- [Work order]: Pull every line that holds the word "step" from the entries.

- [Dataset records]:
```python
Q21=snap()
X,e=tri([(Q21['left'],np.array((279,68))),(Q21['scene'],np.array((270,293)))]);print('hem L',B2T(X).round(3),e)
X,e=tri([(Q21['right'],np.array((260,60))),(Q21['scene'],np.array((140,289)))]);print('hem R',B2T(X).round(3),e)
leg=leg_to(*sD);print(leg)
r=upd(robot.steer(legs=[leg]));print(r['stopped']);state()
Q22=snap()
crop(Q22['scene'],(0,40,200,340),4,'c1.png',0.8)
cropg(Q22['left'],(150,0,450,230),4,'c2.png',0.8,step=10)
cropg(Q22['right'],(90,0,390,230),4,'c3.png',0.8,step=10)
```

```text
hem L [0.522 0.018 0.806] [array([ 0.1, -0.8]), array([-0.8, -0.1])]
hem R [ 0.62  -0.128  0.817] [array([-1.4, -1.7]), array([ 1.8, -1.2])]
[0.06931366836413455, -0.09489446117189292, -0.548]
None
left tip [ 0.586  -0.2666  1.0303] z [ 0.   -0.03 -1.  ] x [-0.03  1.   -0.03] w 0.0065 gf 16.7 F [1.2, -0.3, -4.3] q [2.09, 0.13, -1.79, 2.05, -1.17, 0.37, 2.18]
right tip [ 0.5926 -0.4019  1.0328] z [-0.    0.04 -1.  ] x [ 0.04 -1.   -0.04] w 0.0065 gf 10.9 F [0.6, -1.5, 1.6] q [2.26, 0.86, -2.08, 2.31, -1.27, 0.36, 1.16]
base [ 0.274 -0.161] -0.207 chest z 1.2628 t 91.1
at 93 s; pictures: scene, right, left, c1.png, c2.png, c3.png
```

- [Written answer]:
cropg(Q22['left'],(150,0,450,230),4,'c2.png',0.8,step=10)
cropg(Q22['right'],(90,0,390,230),4,'c3.png',0.8,step=10)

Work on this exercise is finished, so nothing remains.